Maximum Number of Events That Can Be Attended II

Java: Maximum Number of Events That Can Be Attended II

Thought Process

The solution uses Dynamic Programming with binary search to maximize the value of attended events. First, we sort events by endTime to enable efficient searching of non-overlapping events. For each event, we use binary search to find the latest event that doesn't overlap with the current one. The DP table stores the maximum value achievable by attending up to k events. At each step, we choose between including the current event (plus the best non-overlapping solution) or excluding it.

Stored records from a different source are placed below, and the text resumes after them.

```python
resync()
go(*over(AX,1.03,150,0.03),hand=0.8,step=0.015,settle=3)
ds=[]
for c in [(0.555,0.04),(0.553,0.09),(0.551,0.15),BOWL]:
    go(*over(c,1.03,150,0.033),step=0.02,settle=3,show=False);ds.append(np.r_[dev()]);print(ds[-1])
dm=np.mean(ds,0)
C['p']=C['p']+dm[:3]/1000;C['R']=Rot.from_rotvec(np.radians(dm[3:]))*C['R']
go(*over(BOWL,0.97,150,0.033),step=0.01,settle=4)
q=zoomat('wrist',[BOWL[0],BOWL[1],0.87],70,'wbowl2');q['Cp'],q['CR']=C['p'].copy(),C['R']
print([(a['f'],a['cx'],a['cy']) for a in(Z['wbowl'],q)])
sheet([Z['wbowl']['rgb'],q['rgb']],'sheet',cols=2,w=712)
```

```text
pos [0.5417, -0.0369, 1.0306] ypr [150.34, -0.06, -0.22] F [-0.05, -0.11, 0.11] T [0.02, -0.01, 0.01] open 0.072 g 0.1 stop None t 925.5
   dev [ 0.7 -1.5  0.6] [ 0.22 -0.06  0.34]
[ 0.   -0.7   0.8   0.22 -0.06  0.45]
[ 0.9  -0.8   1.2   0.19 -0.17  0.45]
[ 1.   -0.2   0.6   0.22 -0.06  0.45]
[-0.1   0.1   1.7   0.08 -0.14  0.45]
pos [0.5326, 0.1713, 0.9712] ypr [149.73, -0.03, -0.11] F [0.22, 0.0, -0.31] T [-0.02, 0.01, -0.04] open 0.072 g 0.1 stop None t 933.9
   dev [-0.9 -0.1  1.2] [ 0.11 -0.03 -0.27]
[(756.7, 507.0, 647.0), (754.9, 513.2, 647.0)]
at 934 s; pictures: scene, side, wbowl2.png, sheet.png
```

Finally, we take the maximum among all possible cases.

class Event{

    int startTime;
    int endTime;
    int value;

    Event(int start, int end, int profit){

        this.startTime = start;
        this.endTime = end;
        this.value = profit;
    }
}
class Solution {

    // Binary Search
    public int srch(List<Event> allEvents, int event){

        int start = 0;
        int end = event-1;
        int ans = -1;

        while(start<=end){

            int mid = (start+end)/2;
            if(allEvents.get(mid).endTime < allEvents.get(event).startTime){
                ans = mid;
                start = mid+1;
            }
            else
                end = mid-1;
        }
        return ans;
    }
    public int maxValue(int[][] events, int k) {
        
        int noOfEvents = events.length;
        List<Event> allEvents = new ArrayList<>();

        for(int i=0;i<events.length;i++){
            allEvents.add(new Event(events[i][0],events[i][1],events[i][2]));
        }
        // Sort based on End Time
        Collections.sort(allEvents, (a,b)->Integer.compare(a.endTime,b.endTime));

        int[][] maxProfit = new int[noOfEvents+1][k+1];

        for(int i=0;i<=noOfEvents;i++){
            for(int j=0;j<=k;j++){

                if(i==0 || j==0)
                    maxProfit[i][j] = 0;

                else{

                    int nextPermissibleEvent = srch(allEvents,i-1);
                    int include = allEvents.get(i-1).value;

                    // Note: nextPermissibleEvent+1 is mistake point.
                    // Bec. nextPermissibleEvent idx will come as zero based.
                    if(nextPermissibleEvent!=-1)
                        include += maxProfit[nextPermissibleEvent+1][j-1];

                    int exclude = maxProfit[i-1][j];

                    maxProfit[i][j] = Math.max(include,exclude);
                }
            }
        }
        return maxProfit[noOfEvents][k];
    }
}

Code Complexity

Time Complexity: O(n log n + nk log n)

Sorting takes O(n log n) and DP with binary search takes O(nk log n) where n is number of events and k is maximum events to attend.

Space Complexity: O(nk)

The DP table requires O(nk) space, and sorting requires O(log n) stack space.